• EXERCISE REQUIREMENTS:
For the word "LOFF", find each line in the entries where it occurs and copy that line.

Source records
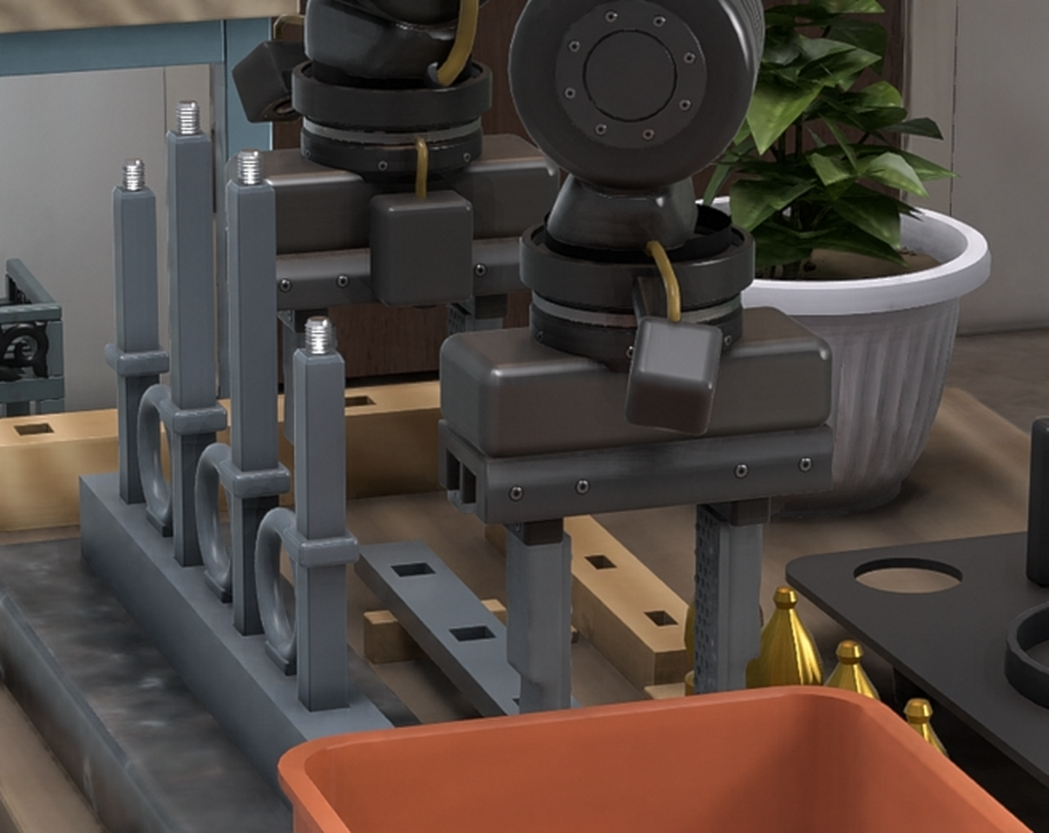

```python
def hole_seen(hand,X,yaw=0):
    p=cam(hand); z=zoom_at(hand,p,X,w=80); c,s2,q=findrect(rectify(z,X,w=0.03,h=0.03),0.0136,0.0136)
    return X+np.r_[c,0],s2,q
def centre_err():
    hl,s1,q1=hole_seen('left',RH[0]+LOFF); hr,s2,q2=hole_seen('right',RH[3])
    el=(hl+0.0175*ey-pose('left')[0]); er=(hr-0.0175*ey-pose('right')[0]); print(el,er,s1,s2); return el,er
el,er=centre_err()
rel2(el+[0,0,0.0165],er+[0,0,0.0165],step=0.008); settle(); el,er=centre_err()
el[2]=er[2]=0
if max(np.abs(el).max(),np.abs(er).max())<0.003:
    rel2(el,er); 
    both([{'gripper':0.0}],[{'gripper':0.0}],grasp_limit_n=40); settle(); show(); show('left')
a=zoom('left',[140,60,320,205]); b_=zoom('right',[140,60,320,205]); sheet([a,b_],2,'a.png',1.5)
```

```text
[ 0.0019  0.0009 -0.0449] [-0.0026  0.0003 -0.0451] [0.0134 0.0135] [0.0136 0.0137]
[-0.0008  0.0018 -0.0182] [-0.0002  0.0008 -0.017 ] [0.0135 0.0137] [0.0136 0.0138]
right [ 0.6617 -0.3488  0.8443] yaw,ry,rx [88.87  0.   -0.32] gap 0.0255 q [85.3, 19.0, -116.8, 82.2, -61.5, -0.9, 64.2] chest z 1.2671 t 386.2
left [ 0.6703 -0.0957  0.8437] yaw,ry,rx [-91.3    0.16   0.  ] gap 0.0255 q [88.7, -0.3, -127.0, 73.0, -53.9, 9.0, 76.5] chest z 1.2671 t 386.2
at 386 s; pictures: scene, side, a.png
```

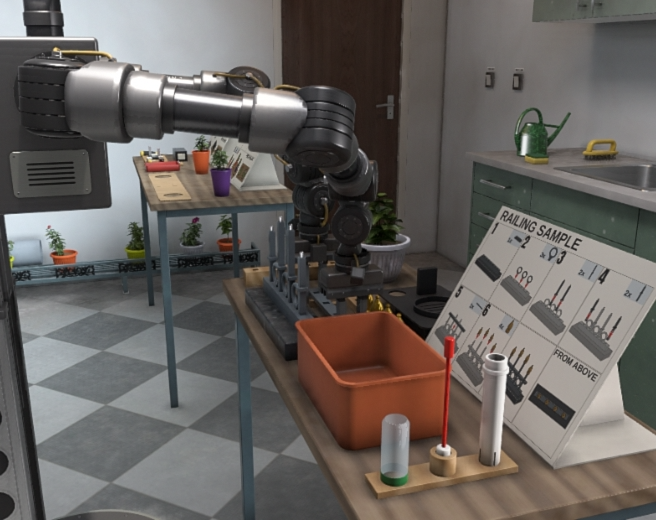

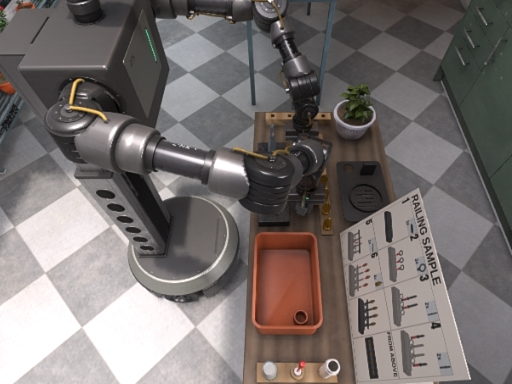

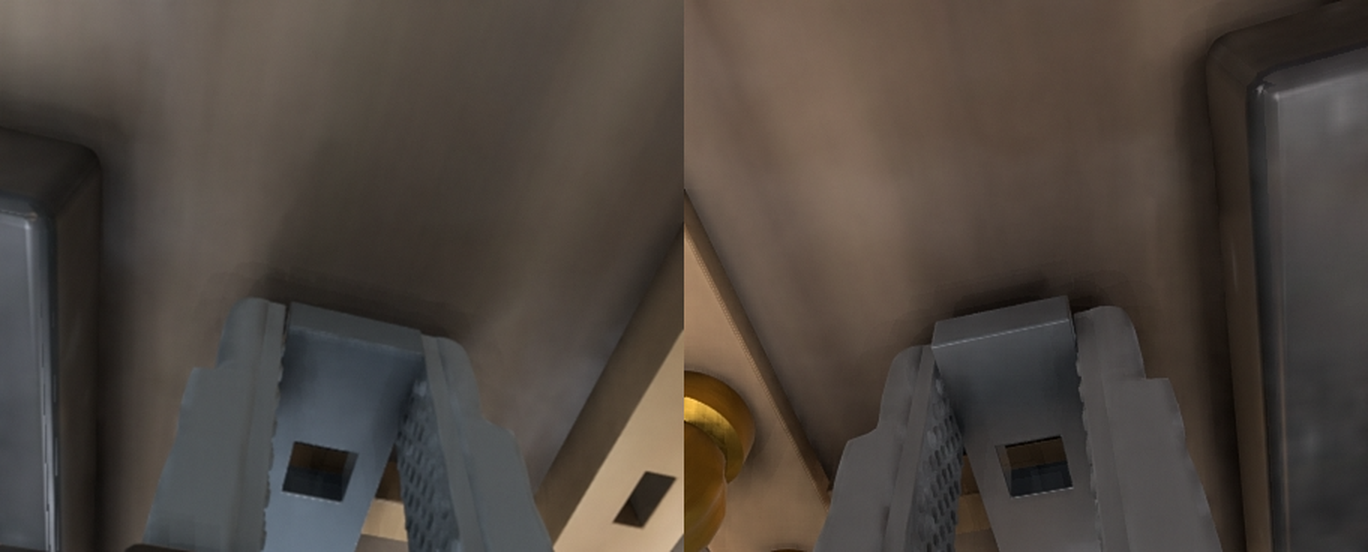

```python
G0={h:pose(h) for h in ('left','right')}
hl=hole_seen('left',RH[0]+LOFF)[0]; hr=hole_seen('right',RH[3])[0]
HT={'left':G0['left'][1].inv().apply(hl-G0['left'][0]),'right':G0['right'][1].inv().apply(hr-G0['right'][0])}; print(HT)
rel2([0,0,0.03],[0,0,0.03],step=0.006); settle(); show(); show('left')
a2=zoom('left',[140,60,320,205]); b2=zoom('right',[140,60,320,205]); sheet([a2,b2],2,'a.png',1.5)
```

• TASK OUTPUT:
    hl,s1,q1=hole_seen('left',RH[0]+LOFF); hr,s2,q2=hole_seen('right',RH[3])
hl=hole_seen('left',RH[0]+LOFF)[0]; hr=hole_seen('right',RH[3])[0]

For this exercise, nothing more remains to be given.